Muhafazakarlığın, davranışları belirlenen bir düzen içine çekmesi, değişime direnç göstermesi, müdahale etmesi ve bu müdahalenin genellikle isteğe bağlı olmadan ideolojik bir araç olarak gerçekleştirmesi onu farklı yaşam pratiklerine karşı tehdit edici bir unsura dönüştürür. İktidarlar, üretim araçları, el değiştirince öncelikle ötekilerin yaşam biçimlerine saldırırlar ve bu yaşamları temel tehdit olarak gösterirler. Muhafazakarlık, hâlâ insanları kendi yasası için şekillendirmeye çalışan belki de son toplumsal akıl dışı inanç sistemidir.

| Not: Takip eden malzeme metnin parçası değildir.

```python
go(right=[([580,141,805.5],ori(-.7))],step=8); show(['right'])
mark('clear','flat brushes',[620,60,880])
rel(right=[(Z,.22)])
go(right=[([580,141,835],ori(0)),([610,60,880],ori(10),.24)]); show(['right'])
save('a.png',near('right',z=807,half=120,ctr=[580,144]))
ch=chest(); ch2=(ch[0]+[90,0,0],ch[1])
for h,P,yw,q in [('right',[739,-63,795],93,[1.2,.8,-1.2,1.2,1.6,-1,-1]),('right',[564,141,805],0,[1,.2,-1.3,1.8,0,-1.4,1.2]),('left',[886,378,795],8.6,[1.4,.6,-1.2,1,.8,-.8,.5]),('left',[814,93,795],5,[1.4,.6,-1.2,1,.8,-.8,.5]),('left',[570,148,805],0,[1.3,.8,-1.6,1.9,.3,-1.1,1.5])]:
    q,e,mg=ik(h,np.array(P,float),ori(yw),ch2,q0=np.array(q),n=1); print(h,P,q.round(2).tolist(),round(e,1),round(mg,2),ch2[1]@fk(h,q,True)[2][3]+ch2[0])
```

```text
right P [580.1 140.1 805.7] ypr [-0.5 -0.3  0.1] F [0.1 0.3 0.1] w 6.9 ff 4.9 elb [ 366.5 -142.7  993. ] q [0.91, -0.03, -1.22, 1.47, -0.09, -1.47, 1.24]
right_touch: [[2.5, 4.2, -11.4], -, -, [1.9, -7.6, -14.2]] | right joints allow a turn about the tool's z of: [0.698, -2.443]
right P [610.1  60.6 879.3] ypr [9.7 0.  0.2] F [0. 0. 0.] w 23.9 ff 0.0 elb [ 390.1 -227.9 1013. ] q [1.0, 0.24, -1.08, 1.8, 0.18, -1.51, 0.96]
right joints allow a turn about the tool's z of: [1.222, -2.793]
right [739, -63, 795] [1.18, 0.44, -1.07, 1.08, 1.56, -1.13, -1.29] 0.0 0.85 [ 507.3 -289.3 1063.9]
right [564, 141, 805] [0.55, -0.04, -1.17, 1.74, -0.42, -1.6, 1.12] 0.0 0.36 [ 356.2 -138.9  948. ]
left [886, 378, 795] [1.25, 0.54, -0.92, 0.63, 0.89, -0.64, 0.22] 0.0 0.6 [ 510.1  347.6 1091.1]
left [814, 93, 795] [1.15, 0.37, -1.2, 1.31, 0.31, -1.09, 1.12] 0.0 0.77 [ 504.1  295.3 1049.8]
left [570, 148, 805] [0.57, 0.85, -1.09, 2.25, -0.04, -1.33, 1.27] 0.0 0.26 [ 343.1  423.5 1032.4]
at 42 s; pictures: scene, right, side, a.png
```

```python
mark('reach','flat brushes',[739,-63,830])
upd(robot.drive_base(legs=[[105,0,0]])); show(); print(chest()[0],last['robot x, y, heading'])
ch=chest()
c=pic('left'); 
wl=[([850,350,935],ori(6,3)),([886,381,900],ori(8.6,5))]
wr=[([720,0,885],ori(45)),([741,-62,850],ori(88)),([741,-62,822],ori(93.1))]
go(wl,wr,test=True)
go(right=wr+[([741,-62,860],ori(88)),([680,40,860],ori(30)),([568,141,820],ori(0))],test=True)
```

Ve sanat akıldışı inanç sistemlerini görünür kılmaya ve yapıbozuma uğratmaya çalışan temel bir dinamiktir.
Hrant Dink Vakfı öncülüğünde Türkiye Tiyatro Vakfı ve Yapı Kredi Kültür Sanat Yayıncılık işbirliğiyle hazırlanan ve küratöryel ekibini, Esen Çamurdan, Kevser Güler ve Banu Atça’nın üstlendiği, “Kulis: Bir Tiyatro Belleği, Hagop Ayvaz” sergisi 15 Aralık 2020 – 21 Şubat 2021 tarihleri arasında Yapı Kredi Kültür Sanat’ta gezilebilecek.
12 bin görsel materyal içeriyor
Sergi, 1911-2006 yılları arasında yaşamış İstanbullu tiyatro sanatçısı ve yayıncı Hagop Ayvaz’ın kişisel çabalarıyla oluşturduğu tiyatro arşivi ve arşivin alametifarikası, yarım asırlık kültür sanat dergisi Kulis’ten yola çıkarak, toplumsal bellek, kimlik ve mekân bağlamında Türkiye’nin tiyatro tarihine odaklanıyor. 2006 yılında, Ayvaz’ın vefatının ardından Agos gazetesine, ardından Hrant Dink Vakfı’na bağışlanan Hagop Ayvaz arşivi, Osmanlıca, Ermenice ve Türkçe, 600’e yakın el yazması ve matbu tiyatro metni, 500’den fazla Ermenice ve Türkçe süreli yayın, dergi ve broşürün yanı sıra fotoğraf, afiş, karikatür, kupür, davetiye, çizim ve kartpostaldan oluşan yaklaşık 12 bin görsel materyal içeriyor.
2019 yılında Ayvaz’ın bazı kişisel eşyalarının, aldığı ödüllerin ve 1946- 1996 arasında kesintisiz yayımladığı Ermenice kültür sanat dergisi Kulis’in 1104 sayılık tam koleksiyonunun Hrant Dink Vakfı’na bağışlanmasıyla, arşiv daha bütünlüklü bir hal aldı. Hrant Dink Vakfı tarafından yıllar içinde büyük ölçüde kataloglaması tamamlanan ve dijital ortama aktarılan arşiv, “Kulis” sergisi ile eş zamanlı olarak araştırmacıların erişimine açıldı. *
* Arşiv içeriğinin sayısal verileri, hazırlanan sergi kataloğundan alınmıştır.